Our findings were robust to analysis choices including those affecting the spatial frequency of our multivariate fMRI signals. There is active debate over best practices in preprocessing fMRI data for RSA, with some work supporting liberal spatial smoothing of raw data before analysis (Op de Beeck, 2010; Hendriks et al., 2017) and other work suggesting that excessive spatial smoothing can dampen signals of interest by reducing high-frequency components of the signal (Gardumi et al., 2016). Because we had no a priori predictions about the spatial scale of our signal, we repeated our full RSA on unsmoothed fMRI data, instead adding an additional smoothing step after RSA on the resulting coefficient maps. This analysis yielded very similar results to our original analysis (cf. Fig. 3-1, with Fig. 3), including similar shifting latent state effects in OFC (Fig. 3-1D, right, and Table 2). An ROI analysis applied to peak voxels for the shifting latent state regressor in our primary analysis (Table 1) that further emphasized high-frequency components of spatial pattern by using a prewhitening procedure (Walther et al., 2016) confirmed that OFC latent state representations were evident even when neural dissimilarity was restricted to high-spatial-frequency information (p < 0.05; Table 3).
The observed shifting latent state effects in OFC were not driven by relationships between additional explanatory variables included in the regression model because exclusion of other explanatory variables yielded very similar relationships (Table 3). It is noteworthy that this was not true of all clusters that survived whole-brain correction in our RSA; clusters identified in left superior parietal lobule and right occipital cortex were not related to the shifting latent state predictions in isolation (Table 3). Furthermore, the relationship between shifting latent state predictions and OFC patterns of activation was also robust to our assumptions about the exact timing of learning; a time-shifted version of the shifting latent state hypothesis matrix that assumed learning occurred immediately upon observing a trial outcome could also describe similarity patterns observed in right and left OFC (Table 3).

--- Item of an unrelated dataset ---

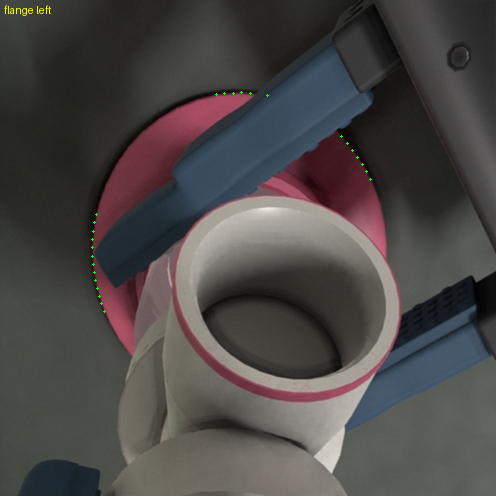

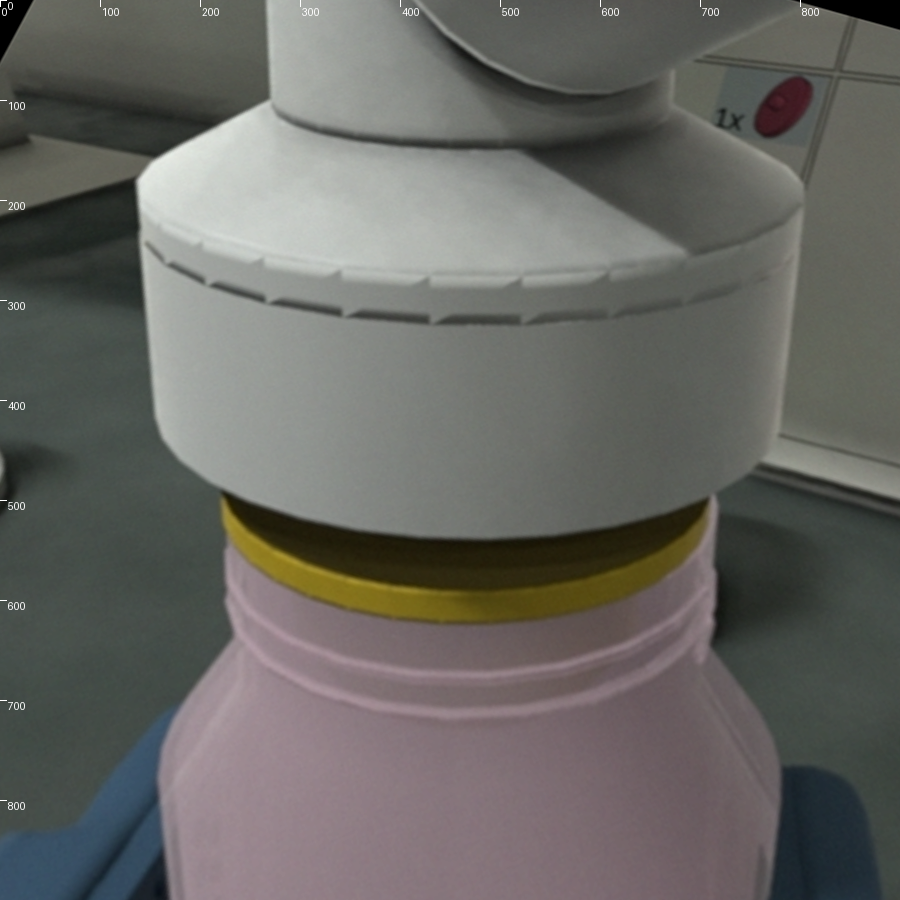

In summary, whereas we found a number of regions that showed rapidly changing representations during periods of uncertainty following a context change, these reset-like phenomena were due to dissociable computational explanations. Although a few regions were implicated in representing behavioral policy or CPP, most of these regions reflected RU and a smaller subset of regions including OFC were consistent with representing a latent state that is adjusted according to changes in context.
Discussion
Neural representations in rodent medial frontal cortex rapidly change during periods of uncertainty (Karlsson et al., 2012). Here, we demonstrate, in the context of a dynamic learning task, that such rapid representational changes are present in the BOLD signal in widespread cortical and subcortical regions. Furthermore, we show that these rapid representational changes are consistent with several different computational explanations, which could be teased apart by considering the similarity structure of nonadjacent trials through RSA.

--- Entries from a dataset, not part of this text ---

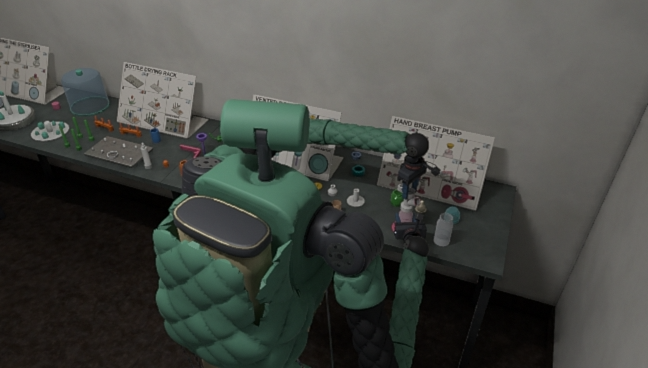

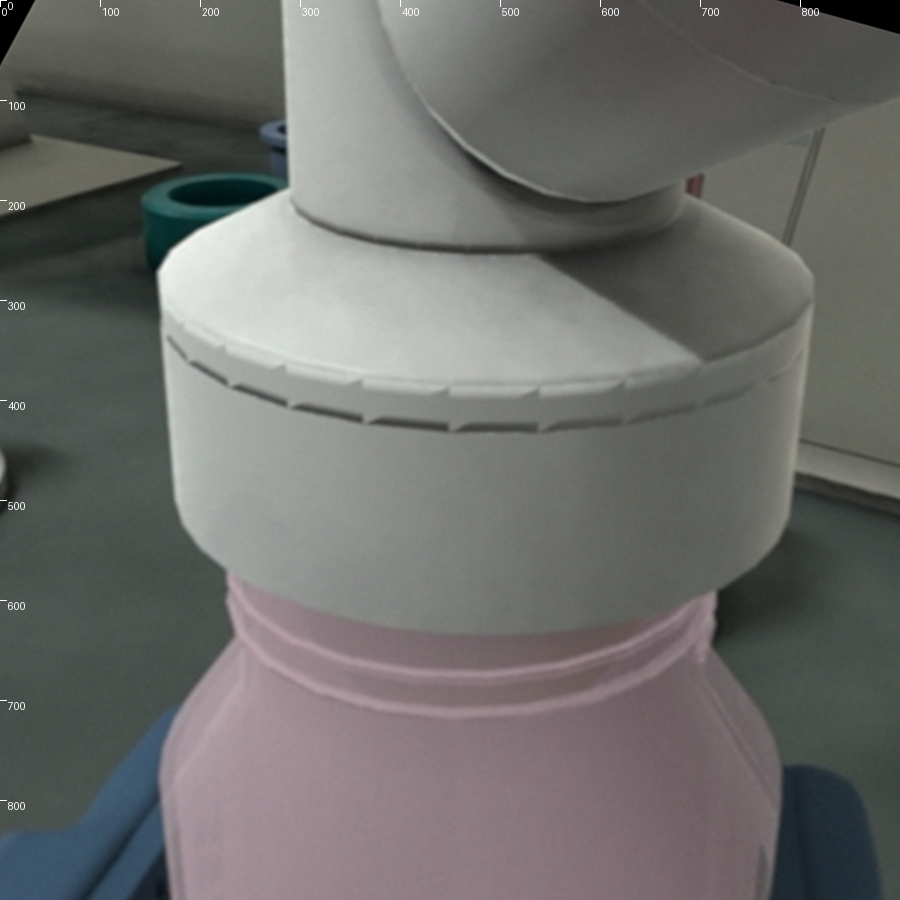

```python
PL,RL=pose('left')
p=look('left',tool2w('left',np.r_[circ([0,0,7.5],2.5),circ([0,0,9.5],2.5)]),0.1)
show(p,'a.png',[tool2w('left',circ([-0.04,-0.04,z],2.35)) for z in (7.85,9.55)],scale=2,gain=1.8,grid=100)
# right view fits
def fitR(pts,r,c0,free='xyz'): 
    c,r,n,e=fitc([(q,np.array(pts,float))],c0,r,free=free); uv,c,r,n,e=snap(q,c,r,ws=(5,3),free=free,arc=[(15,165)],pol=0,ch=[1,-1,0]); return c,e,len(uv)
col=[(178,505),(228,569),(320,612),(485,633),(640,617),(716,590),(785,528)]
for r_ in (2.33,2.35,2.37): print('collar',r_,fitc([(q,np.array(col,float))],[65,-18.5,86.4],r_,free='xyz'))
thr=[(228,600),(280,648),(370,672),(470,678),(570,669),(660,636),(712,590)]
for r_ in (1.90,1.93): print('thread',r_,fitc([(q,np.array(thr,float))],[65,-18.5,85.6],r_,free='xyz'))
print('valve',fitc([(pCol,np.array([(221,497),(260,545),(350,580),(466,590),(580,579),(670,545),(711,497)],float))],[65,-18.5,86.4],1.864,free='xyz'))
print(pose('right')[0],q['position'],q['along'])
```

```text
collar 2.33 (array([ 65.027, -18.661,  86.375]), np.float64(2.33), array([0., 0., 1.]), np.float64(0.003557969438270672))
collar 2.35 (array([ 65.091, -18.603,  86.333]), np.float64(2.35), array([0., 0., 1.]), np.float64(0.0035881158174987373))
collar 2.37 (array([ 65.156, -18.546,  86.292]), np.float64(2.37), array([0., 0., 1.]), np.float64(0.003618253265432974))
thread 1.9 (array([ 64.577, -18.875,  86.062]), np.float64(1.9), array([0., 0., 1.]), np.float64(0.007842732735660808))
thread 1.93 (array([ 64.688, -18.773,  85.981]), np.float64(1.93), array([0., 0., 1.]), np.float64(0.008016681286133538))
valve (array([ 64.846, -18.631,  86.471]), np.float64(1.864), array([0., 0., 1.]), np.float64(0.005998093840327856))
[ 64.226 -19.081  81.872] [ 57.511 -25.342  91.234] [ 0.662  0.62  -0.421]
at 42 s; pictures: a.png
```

Our analyses revealed distinct explanations for rapid representational changes in different brain regions. Focal representations of behavioral policy and CPP were identified in motor and visual cortex, respectively, whereas widespread representations of RU were observed throughout the brain. In addition, a small number of brain areas including the OFC had patterns of activation consistent with a form of shifting latent state representation that could speed disengagement from well learned responses in a changing context.

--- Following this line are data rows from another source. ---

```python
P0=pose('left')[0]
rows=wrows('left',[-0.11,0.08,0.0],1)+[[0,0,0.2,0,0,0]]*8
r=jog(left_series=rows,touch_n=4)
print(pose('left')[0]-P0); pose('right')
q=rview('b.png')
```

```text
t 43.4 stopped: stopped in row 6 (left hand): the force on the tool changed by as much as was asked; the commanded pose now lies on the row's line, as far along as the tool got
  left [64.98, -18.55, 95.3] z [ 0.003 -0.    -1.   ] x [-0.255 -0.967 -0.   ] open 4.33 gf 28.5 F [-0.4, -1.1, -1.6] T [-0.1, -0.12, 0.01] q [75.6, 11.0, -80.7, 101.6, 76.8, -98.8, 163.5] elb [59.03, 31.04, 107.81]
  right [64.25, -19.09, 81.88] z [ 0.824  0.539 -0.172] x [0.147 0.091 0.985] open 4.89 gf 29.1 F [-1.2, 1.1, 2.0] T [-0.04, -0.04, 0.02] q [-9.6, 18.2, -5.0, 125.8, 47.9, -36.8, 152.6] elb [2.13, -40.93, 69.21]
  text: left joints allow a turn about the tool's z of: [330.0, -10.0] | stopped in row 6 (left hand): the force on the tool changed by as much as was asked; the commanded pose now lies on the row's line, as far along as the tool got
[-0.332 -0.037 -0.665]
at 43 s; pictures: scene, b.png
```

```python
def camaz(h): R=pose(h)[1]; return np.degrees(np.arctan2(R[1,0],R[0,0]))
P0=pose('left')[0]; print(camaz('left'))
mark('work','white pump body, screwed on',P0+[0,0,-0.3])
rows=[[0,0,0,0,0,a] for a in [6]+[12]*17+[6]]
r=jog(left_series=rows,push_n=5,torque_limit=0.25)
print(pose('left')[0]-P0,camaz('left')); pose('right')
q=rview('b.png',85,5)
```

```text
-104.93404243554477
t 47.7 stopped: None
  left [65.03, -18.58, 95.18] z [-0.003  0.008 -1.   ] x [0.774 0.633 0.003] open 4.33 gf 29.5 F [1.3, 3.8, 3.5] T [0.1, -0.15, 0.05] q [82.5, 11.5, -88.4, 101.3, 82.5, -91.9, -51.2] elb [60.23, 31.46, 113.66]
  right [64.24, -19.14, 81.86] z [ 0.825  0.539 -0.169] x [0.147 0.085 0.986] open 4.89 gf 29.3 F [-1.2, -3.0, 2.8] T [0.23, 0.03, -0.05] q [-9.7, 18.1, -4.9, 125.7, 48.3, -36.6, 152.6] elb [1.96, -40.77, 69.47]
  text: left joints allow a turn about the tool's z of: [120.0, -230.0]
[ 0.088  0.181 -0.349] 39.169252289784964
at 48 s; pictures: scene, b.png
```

Perhaps most straightforwardly, our analysis revealed that left motor cortex contained representations consistent with behavioral policy. In our task, this policy was completely concordant with the physical movement necessary to implement the behavioral policy. Therefore, we interpret these results as a consequence of our experimental design, which required subjects to provide an analog behavioral output of their behavioral policy with their right hand on each task trial. Therefore, this result was likely driven, at least in part, by a univariate effect of movement magnitude in the contralateral motor cortex.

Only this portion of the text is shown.